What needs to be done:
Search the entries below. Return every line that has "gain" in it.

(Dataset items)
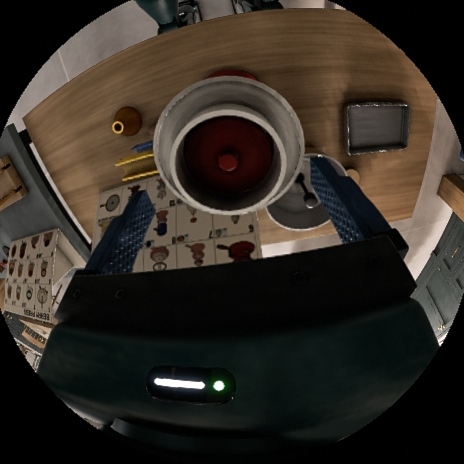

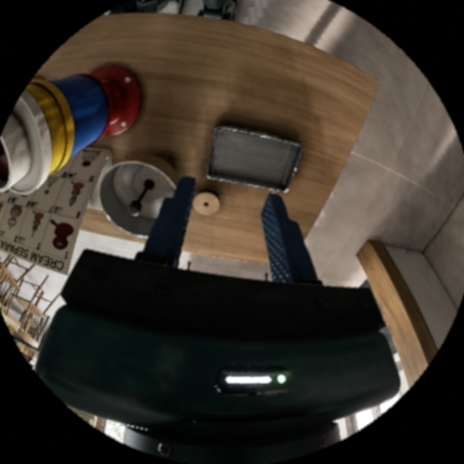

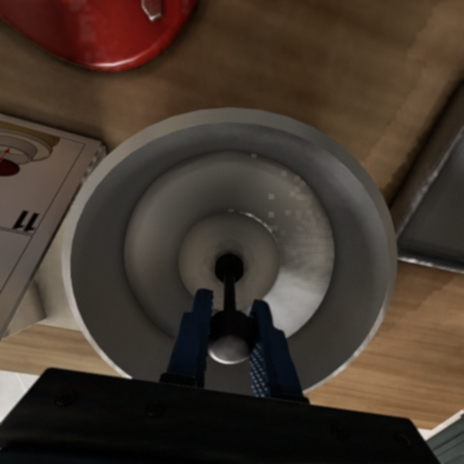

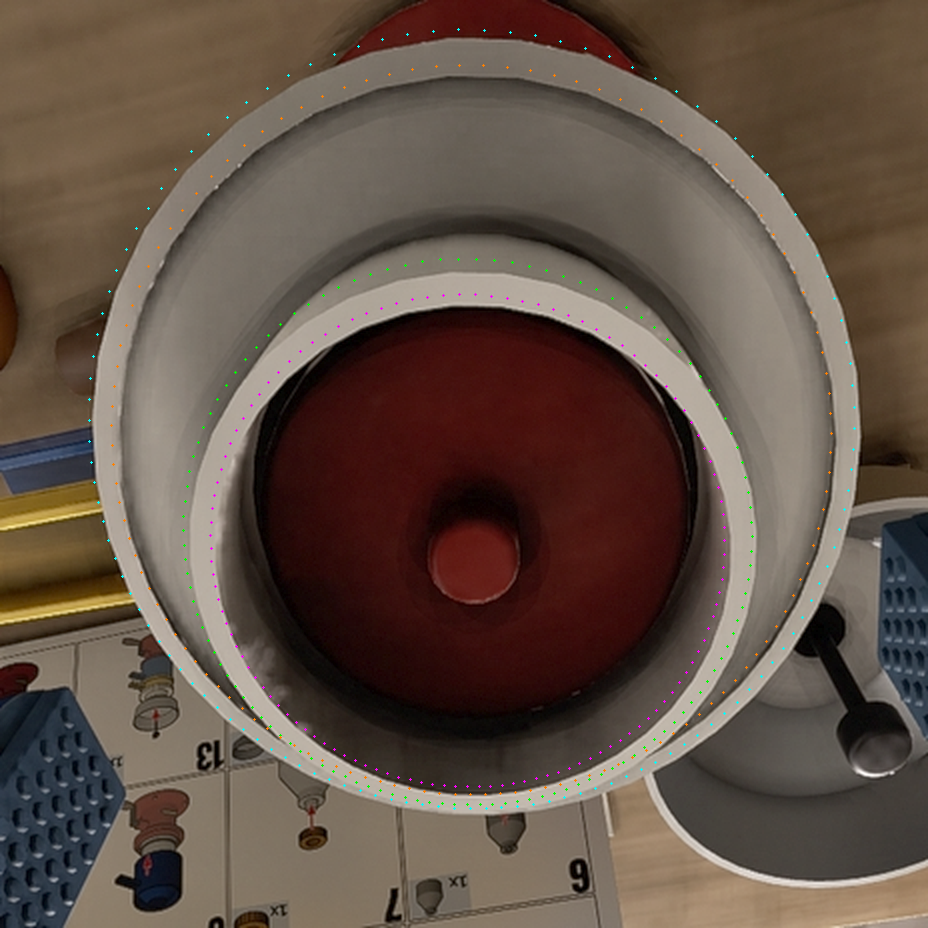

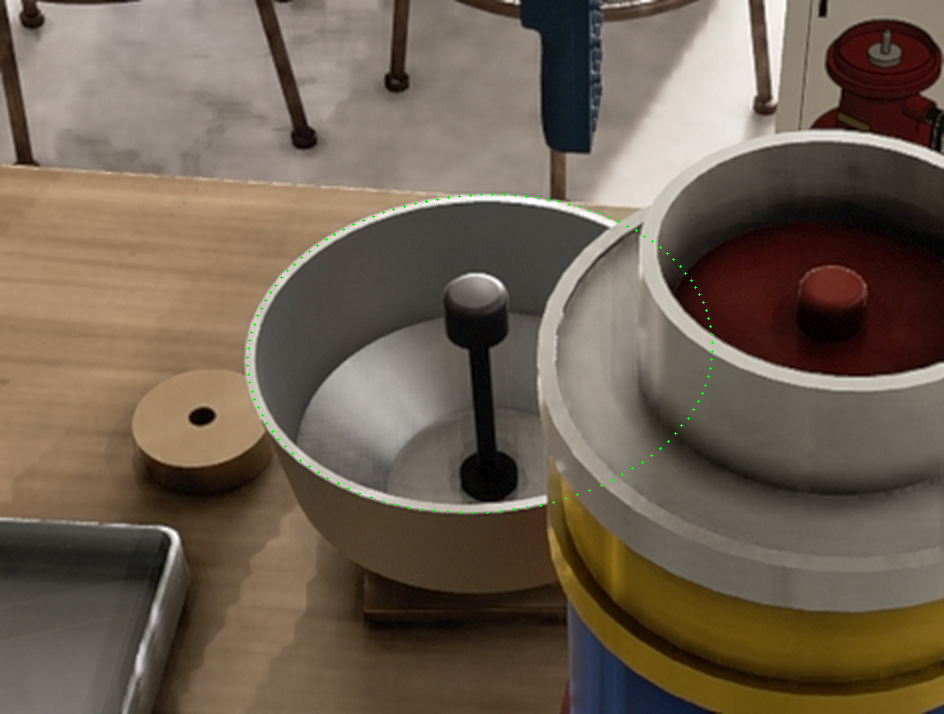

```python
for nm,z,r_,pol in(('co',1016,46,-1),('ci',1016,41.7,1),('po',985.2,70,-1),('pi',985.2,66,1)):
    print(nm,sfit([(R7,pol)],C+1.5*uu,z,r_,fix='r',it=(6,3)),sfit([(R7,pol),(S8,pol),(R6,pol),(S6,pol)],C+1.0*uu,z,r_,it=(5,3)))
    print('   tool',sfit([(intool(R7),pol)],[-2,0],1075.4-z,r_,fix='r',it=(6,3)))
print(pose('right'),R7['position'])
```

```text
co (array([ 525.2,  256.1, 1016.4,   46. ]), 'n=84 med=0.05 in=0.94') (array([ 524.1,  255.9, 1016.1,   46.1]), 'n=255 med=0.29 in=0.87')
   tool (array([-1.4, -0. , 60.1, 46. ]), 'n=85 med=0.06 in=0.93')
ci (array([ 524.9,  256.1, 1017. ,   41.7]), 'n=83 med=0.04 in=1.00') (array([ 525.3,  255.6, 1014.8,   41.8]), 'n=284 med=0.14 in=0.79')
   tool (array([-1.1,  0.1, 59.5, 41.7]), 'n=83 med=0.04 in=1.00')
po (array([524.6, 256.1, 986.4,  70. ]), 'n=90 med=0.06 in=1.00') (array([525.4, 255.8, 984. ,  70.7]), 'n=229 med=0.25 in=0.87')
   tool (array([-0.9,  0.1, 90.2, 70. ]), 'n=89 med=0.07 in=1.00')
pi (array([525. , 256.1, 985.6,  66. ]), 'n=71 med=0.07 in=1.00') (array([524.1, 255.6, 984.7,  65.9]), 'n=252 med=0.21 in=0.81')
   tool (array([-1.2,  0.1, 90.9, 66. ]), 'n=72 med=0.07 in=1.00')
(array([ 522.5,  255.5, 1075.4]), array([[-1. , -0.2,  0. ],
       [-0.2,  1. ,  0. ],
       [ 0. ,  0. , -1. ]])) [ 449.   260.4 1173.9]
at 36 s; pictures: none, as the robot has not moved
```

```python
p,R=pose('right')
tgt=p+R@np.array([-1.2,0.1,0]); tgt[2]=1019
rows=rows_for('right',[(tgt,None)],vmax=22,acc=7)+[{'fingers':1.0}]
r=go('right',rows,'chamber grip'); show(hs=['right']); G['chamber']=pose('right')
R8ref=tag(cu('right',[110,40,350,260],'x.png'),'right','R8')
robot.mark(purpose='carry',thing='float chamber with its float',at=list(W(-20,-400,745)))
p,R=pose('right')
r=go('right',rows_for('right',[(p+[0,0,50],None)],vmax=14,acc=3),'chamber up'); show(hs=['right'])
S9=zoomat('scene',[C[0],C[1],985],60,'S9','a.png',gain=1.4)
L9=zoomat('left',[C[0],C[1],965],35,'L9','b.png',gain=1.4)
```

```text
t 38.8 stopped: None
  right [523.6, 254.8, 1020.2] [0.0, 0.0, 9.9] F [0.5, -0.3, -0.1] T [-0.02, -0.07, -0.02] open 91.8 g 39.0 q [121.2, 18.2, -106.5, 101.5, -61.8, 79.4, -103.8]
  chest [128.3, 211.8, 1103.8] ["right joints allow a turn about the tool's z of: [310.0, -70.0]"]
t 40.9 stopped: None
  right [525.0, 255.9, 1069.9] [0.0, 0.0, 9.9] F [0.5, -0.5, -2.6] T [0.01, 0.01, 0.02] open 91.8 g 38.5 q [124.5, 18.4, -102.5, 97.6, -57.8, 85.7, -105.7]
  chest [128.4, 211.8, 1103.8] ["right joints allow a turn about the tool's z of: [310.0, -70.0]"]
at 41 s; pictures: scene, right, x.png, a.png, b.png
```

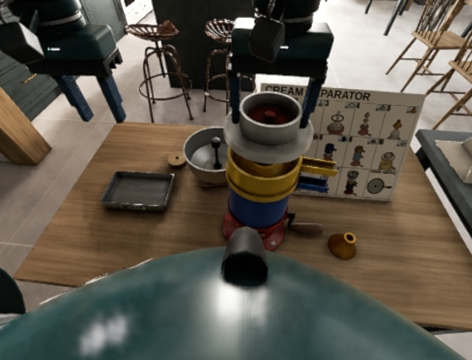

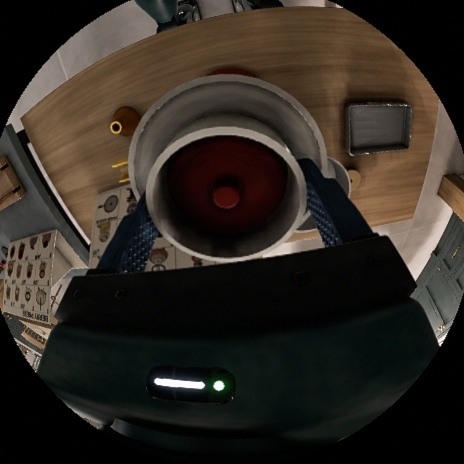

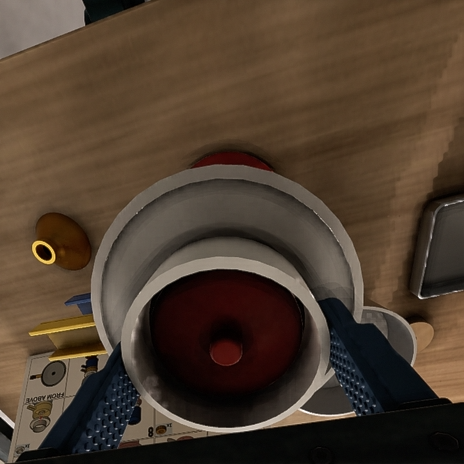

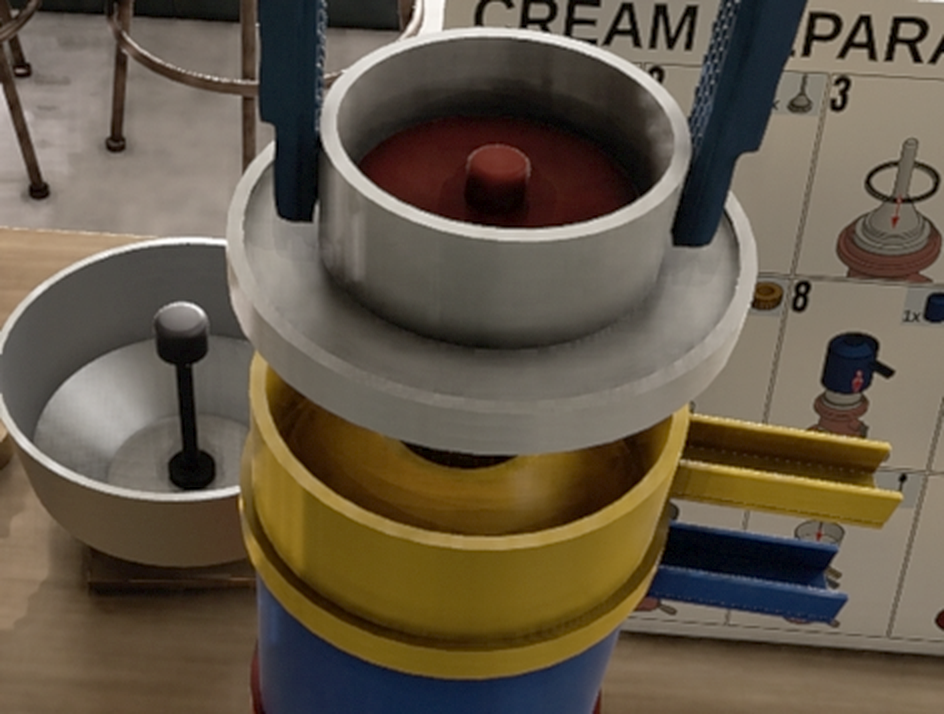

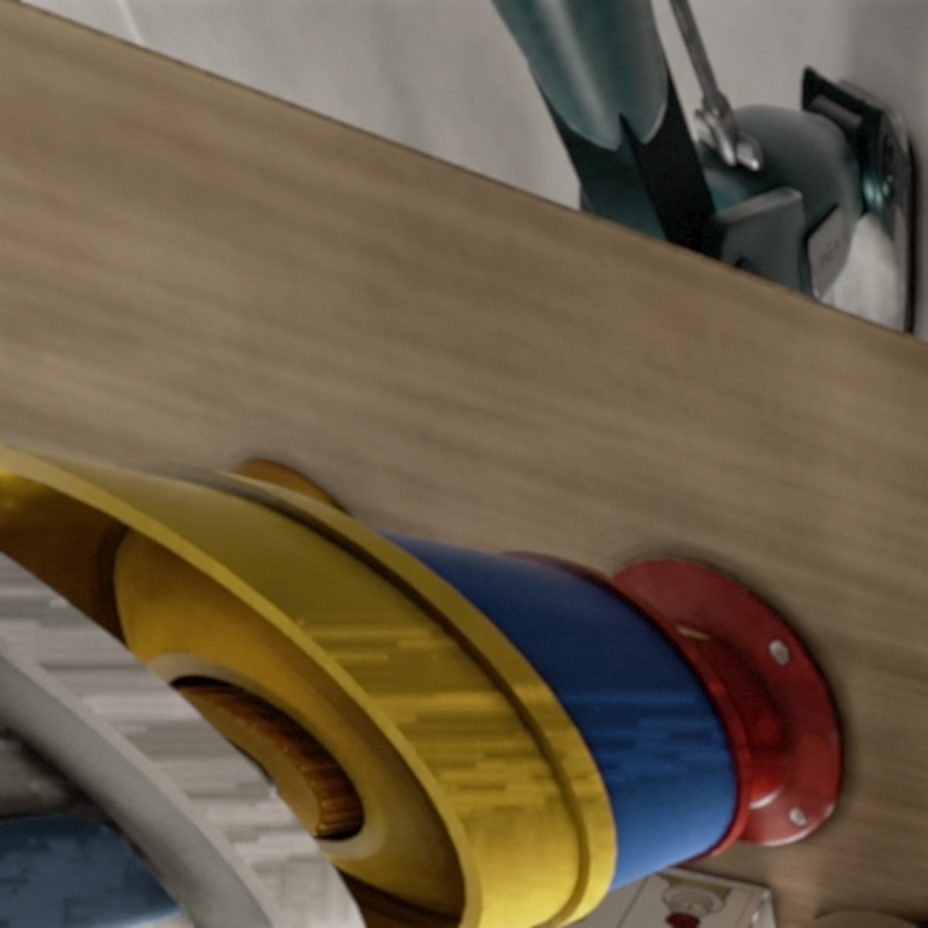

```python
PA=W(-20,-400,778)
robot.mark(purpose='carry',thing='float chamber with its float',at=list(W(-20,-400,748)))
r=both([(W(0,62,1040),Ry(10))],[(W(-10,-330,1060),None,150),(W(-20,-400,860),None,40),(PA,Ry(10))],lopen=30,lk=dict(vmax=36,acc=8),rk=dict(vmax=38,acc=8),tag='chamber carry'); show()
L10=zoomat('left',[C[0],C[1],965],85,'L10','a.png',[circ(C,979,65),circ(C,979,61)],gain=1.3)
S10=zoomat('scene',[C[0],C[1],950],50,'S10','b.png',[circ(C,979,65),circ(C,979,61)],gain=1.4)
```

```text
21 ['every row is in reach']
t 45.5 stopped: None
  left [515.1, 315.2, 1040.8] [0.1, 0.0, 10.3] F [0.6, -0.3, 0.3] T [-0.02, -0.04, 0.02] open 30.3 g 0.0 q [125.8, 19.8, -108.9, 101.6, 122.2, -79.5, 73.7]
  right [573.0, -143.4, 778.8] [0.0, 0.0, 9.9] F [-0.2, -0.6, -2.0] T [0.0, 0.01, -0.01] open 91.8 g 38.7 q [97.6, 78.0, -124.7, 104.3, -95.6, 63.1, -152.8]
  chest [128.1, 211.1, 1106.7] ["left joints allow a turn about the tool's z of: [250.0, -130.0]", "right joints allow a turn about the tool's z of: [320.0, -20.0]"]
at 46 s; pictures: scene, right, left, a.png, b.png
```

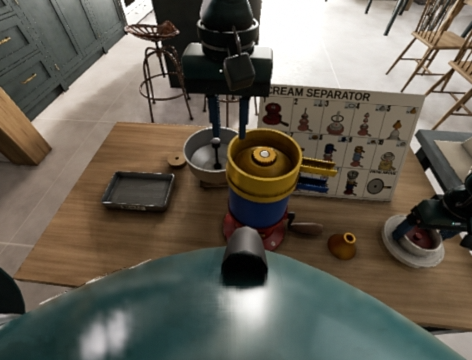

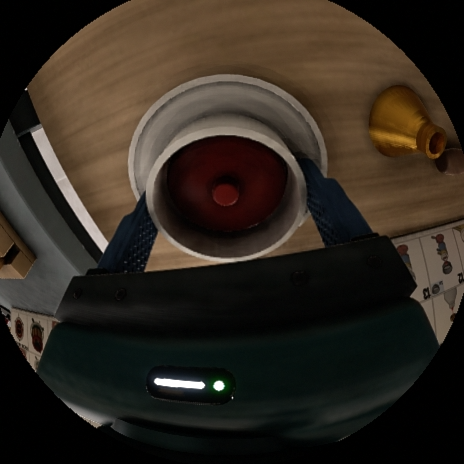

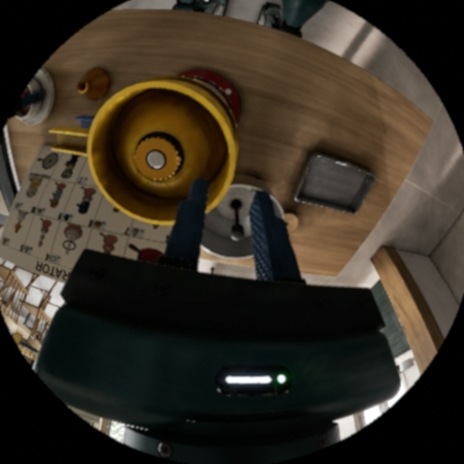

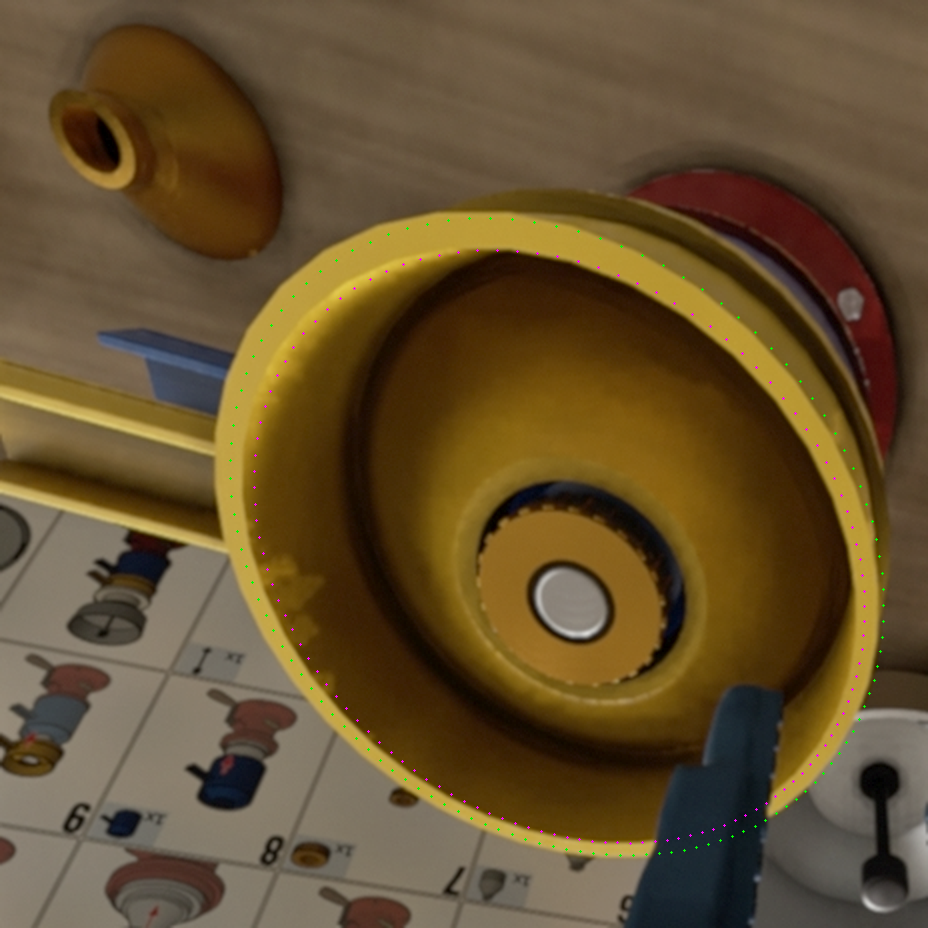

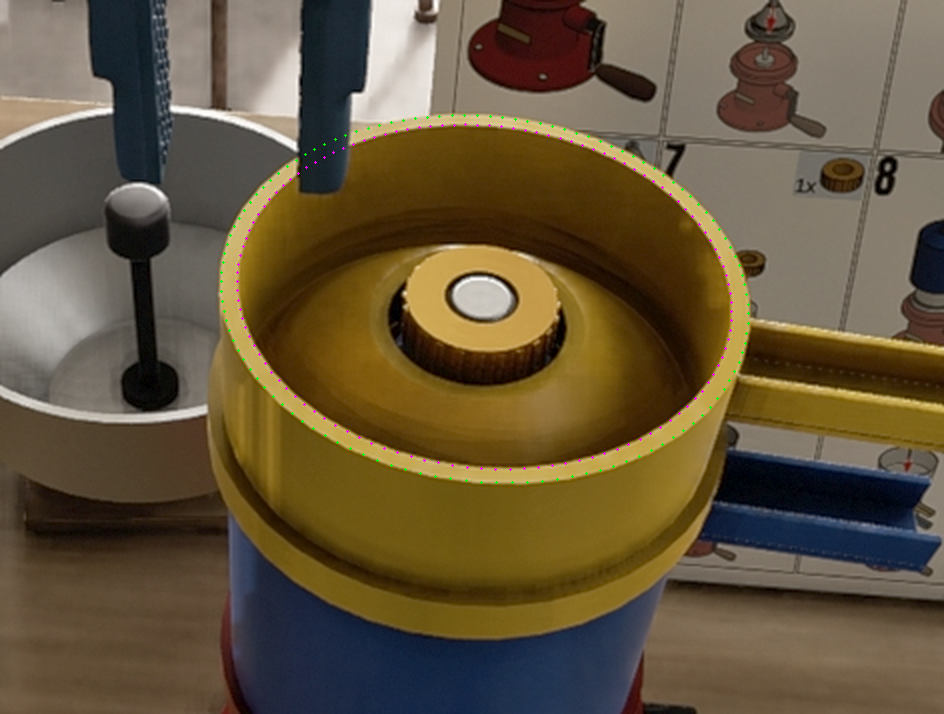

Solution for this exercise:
S9=zoomat('scene',[C[0],C[1],985],60,'S9','a.png',gain=1.4)
L9=zoomat('left',[C[0],C[1],965],35,'L9','b.png',gain=1.4)
L10=zoomat('left',[C[0],C[1],965],85,'L10','a.png',[circ(C,979,65),circ(C,979,61)],gain=1.3)
S10=zoomat('scene',[C[0],C[1],950],50,'S10','b.png',[circ(C,979,65),circ(C,979,61)],gain=1.4)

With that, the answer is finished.